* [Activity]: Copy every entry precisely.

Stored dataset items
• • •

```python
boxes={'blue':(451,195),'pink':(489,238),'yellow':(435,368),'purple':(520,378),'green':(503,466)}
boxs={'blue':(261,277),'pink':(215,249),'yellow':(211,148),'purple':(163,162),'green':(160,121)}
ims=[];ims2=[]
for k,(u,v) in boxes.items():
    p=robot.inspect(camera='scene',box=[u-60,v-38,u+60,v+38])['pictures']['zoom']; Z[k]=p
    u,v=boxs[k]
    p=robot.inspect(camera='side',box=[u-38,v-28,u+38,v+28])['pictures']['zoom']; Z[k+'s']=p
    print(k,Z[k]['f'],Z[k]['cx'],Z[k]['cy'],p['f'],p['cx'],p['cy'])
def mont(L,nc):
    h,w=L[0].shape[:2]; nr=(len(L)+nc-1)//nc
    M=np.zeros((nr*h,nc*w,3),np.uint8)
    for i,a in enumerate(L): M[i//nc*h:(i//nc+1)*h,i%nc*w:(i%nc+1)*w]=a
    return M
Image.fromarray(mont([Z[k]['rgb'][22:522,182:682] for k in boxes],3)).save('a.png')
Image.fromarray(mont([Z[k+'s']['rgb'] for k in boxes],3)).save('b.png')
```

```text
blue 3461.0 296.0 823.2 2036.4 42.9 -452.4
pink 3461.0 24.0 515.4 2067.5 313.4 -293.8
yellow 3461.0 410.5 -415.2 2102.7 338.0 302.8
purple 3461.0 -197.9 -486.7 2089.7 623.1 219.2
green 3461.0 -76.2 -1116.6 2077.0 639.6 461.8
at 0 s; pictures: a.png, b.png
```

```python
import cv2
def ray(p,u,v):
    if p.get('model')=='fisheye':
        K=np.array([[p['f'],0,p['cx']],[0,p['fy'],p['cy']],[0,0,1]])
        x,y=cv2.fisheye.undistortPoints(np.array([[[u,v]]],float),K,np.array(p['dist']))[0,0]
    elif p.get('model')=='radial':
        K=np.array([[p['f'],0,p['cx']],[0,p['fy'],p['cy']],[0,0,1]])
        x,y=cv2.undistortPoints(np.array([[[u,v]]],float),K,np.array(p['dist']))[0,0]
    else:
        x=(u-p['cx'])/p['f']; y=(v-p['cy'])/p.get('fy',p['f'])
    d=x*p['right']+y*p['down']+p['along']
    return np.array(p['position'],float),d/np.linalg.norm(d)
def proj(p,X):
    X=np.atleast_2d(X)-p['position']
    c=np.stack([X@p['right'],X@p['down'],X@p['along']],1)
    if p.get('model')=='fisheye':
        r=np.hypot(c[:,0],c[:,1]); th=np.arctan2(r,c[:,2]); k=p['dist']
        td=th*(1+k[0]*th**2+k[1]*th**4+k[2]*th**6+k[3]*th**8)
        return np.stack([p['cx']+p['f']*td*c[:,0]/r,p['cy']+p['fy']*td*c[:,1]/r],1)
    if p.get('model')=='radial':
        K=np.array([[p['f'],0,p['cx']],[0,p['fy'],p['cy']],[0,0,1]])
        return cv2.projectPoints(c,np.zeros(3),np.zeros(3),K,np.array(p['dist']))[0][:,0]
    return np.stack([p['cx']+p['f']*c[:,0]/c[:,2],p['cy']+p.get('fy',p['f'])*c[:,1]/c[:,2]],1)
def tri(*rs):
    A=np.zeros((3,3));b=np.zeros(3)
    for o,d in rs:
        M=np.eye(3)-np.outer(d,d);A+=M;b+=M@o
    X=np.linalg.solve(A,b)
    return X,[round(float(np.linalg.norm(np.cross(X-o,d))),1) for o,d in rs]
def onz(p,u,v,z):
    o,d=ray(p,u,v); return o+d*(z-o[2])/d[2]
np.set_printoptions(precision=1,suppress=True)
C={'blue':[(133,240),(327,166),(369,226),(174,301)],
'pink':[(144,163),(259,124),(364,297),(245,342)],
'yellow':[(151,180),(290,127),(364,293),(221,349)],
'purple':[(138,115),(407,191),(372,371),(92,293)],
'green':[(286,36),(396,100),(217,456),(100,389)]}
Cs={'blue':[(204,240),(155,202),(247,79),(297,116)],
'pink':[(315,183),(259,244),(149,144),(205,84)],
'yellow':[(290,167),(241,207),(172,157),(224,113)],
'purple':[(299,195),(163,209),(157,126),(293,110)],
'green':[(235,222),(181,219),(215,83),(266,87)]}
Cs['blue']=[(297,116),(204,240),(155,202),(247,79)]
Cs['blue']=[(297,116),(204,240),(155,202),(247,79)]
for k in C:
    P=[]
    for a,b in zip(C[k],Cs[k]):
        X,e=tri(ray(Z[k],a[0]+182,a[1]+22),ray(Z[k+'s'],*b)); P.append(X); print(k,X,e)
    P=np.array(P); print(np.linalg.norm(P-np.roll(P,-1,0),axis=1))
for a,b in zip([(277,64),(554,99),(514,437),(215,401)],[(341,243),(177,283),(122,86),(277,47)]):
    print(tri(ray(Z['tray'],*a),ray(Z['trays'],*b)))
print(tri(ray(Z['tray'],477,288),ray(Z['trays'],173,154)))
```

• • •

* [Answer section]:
```python
boxes={'blue':(451,195),'pink':(489,238),'yellow':(435,368),'purple':(520,378),'green':(503,466)}
boxs={'blue':(261,277),'pink':(215,249),'yellow':(211,148),'purple':(163,162),'green':(160,121)}
ims=[];ims2=[]
for k,(u,v) in boxes.items():
    p=robot.inspect(camera='scene',box=[u-60,v-38,u+60,v+38])['pictures']['zoom']; Z[k]=p
    u,v=boxs[k]
    p=robot.inspect(camera='side',box=[u-38,v-28,u+38,v+28])['pictures']['zoom']; Z[k+'s']=p
    print(k,Z[k]['f'],Z[k]['cx'],Z[k]['cy'],p['f'],p['cx'],p['cy'])
def mont(L,nc):
    h,w=L[0].shape[:2]; nr=(len(L)+nc-1)//nc
    M=np.zeros((nr*h,nc*w,3),np.uint8)
    for i,a in enumerate(L): M[i//nc*h:(i//nc+1)*h,i%nc*w:(i%nc+1)*w]=a
    return M
Image.fromarray(mont([Z[k]['rgb'][22:522,182:682] for k in boxes],3)).save('a.png')
Image.fromarray(mont([Z[k+'s']['rgb'] for k in boxes],3)).save('b.png')
```

```text
blue 3461.0 296.0 823.2 2036.4 42.9 -452.4
pink 3461.0 24.0 515.4 2067.5 313.4 -293.8
yellow 3461.0 410.5 -415.2 2102.7 338.0 302.8
purple 3461.0 -197.9 -486.7 2089.7 623.1 219.2
green 3461.0 -76.2 -1116.6 2077.0 639.6 461.8
at 0 s; pictures: a.png, b.png
```

```python
import cv2
def ray(p,u,v):
    if p.get('model')=='fisheye':
        K=np.array([[p['f'],0,p['cx']],[0,p['fy'],p['cy']],[0,0,1]])
        x,y=cv2.fisheye.undistortPoints(np.array([[[u,v]]],float),K,np.array(p['dist']))[0,0]
    elif p.get('model')=='radial':
        K=np.array([[p['f'],0,p['cx']],[0,p['fy'],p['cy']],[0,0,1]])
        x,y=cv2.undistortPoints(np.array([[[u,v]]],float),K,np.array(p['dist']))[0,0]
    else:
        x=(u-p['cx'])/p['f']; y=(v-p['cy'])/p.get('fy',p['f'])
    d=x*p['right']+y*p['down']+p['along']
    return np.array(p['position'],float),d/np.linalg.norm(d)
def proj(p,X):
    X=np.atleast_2d(X)-p['position']
    c=np.stack([X@p['right'],X@p['down'],X@p['along']],1)
    if p.get('model')=='fisheye':
        r=np.hypot(c[:,0],c[:,1]); th=np.arctan2(r,c[:,2]); k=p['dist']
        td=th*(1+k[0]*th**2+k[1]*th**4+k[2]*th**6+k[3]*th**8)
        return np.stack([p['cx']+p['f']*td*c[:,0]/r,p['cy']+p['fy']*td*c[:,1]/r],1)
    if p.get('model')=='radial':
        K=np.array([[p['f'],0,p['cx']],[0,p['fy'],p['cy']],[0,0,1]])
        return cv2.projectPoints(c,np.zeros(3),np.zeros(3),K,np.array(p['dist']))[0][:,0]
    return np.stack([p['cx']+p['f']*c[:,0]/c[:,2],p['cy']+p.get('fy',p['f'])*c[:,1]/c[:,2]],1)
def tri(*rs):
    A=np.zeros((3,3));b=np.zeros(3)
    for o,d in rs:
        M=np.eye(3)-np.outer(d,d);A+=M;b+=M@o
    X=np.linalg.solve(A,b)
    return X,[round(float(np.linalg.norm(np.cross(X-o,d))),1) for o,d in rs]
def onz(p,u,v,z):
    o,d=ray(p,u,v); return o+d*(z-o[2])/d[2]
np.set_printoptions(precision=1,suppress=True)
C={'blue':[(133,240),(327,166),(369,226),(174,301)],
'pink':[(144,163),(259,124),(364,297),(245,342)],
'yellow':[(151,180),(290,127),(364,293),(221,349)],
'purple':[(138,115),(407,191),(372,371),(92,293)],
'green':[(286,36),(396,100),(217,456),(100,389)]}
Cs={'blue':[(204,240),(155,202),(247,79),(297,116)],
'pink':[(315,183),(259,244),(149,144),(205,84)],
'yellow':[(290,167),(241,207),(172,157),(224,113)],
'purple':[(299,195),(163,209),(157,126),(293,110)],
'green':[(235,222),(181,219),(215,83),(266,87)]}
Cs['blue']=[(297,116),(204,240),(155,202),(247,79)]
Cs['blue']=[(297,116),(204,240),(155,202),(247,79)]
for k in C:
    P=[]
    for a,b in zip(C[k],Cs[k]):
        X,e=tri(ray(Z[k],a[0]+182,a[1]+22),ray(Z[k+'s'],*b)); P.append(X); print(k,X,e)
    P=np.array(P); print(np.linalg.norm(P-np.roll(P,-1,0),axis=1))
for a,b in zip([(277,64),(554,99),(514,437),(215,401)],[(341,243),(177,283),(122,86),(277,47)]):
    print(tri(ray(Z['tray'],*a),ray(Z['trays'],*b)))
print(tri(ray(Z['tray'],477,288),ray(Z['trays'],173,154)))
```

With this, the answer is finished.